NewStart CGSL MAIN 6.02 : openssl Multiple Vulnerabilities (NS-SA-2022-0096)

high Nessus Plugin ID 167478

Synopsis

The remote NewStart CGSL host is affected by multiple vulnerabilities.

Description

The remote NewStart CGSL host, running version MAIN 6.02, has openssl packages installed that are affected by multiple vulnerabilities:

- Calls to EVP_CipherUpdate, EVP_EncryptUpdate and EVP_DecryptUpdate may overflow the output length argument in some cases where the input length is close to the maximum permissable length for an integer on the platform. In such cases the return value from the function call will be 1 (indicating success), but the output length value will be negative. This could cause applications to behave incorrectly or crash.
OpenSSL versions 1.1.1i and below are affected by this issue. Users of these versions should upgrade to OpenSSL 1.1.1j. OpenSSL versions 1.0.2x and below are affected by this issue. However OpenSSL 1.0.2 is out of support and no longer receiving public updates. Premium support customers of OpenSSL 1.0.2 should upgrade to 1.0.2y. Other users should upgrade to 1.1.1j. Fixed in OpenSSL 1.1.1j (Affected 1.1.1-1.1.1i).
Fixed in OpenSSL 1.0.2y (Affected 1.0.2-1.0.2x). (CVE-2021-23840)

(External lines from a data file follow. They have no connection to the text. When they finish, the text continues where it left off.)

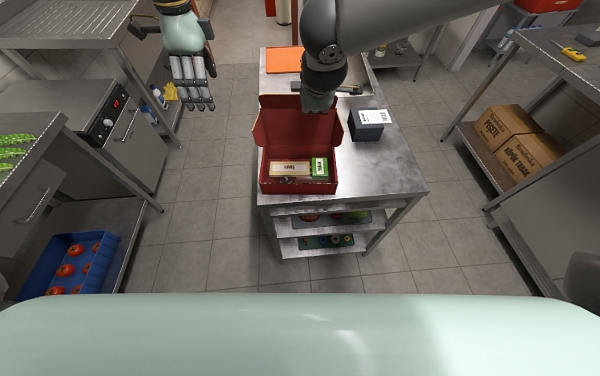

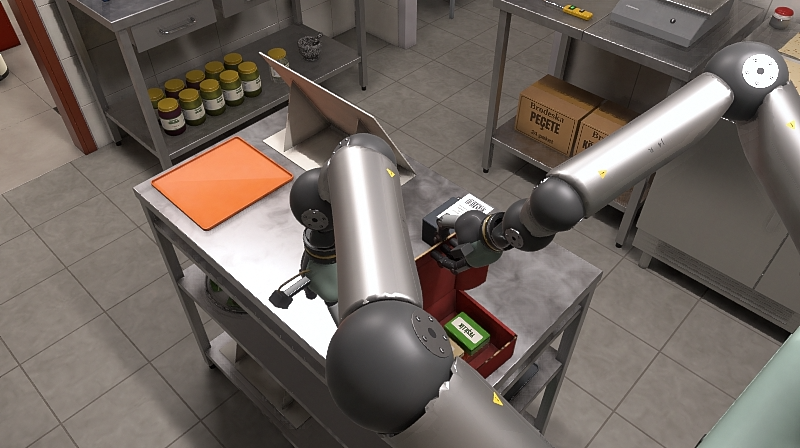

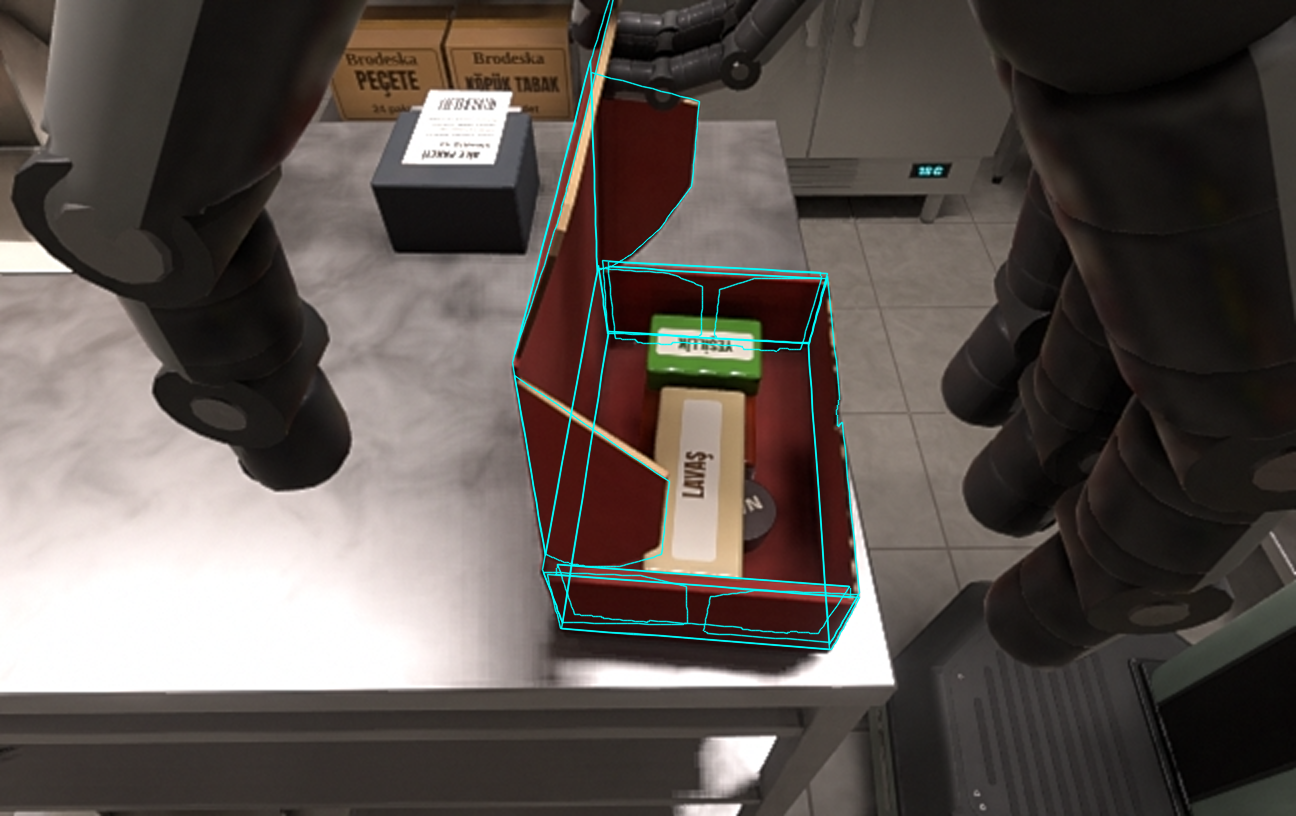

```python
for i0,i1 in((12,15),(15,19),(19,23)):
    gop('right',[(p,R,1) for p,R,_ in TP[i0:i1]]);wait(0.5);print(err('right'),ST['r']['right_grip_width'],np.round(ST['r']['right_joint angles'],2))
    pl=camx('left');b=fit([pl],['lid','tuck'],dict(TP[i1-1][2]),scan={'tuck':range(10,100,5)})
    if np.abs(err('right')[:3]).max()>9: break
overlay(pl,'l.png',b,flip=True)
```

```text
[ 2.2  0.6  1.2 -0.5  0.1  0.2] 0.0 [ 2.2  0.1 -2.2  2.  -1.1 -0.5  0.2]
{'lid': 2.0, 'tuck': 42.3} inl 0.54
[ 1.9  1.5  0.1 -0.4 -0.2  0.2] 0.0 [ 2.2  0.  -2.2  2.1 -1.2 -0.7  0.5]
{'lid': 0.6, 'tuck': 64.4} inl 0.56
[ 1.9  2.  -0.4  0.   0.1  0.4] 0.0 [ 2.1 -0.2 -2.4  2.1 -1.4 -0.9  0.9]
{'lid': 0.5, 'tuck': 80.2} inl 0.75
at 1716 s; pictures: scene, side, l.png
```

- The OpenSSL public API function X509_issuer_and_serial_hash() attempts to create a unique hash value based on the issuer and serial number data contained within an X509 certificate. However it fails to correctly handle any errors that may occur while parsing the issuer field (which might occur if the issuer field is maliciously constructed). This may subsequently result in a NULL pointer deref and a crash leading to a potential denial of service attack. The function X509_issuer_and_serial_hash() is never directly called by OpenSSL itself so applications are only vulnerable if they use this function directly and they use it on certificates that may have been obtained from untrusted sources. OpenSSL versions 1.1.1i and below are affected by this issue. Users of these versions should upgrade to OpenSSL 1.1.1j. OpenSSL versions 1.0.2x and below are affected by this issue. However OpenSSL 1.0.2 is out of support and no longer receiving public updates. Premium support customers of OpenSSL 1.0.2 should upgrade to 1.0.2y. Other users should upgrade to 1.1.1j. Fixed in OpenSSL 1.1.1j (Affected 1.1.1-1.1.1i). Fixed in OpenSSL 1.0.2y (Affected 1.0.2-1.0.2x). (CVE-2021-23841)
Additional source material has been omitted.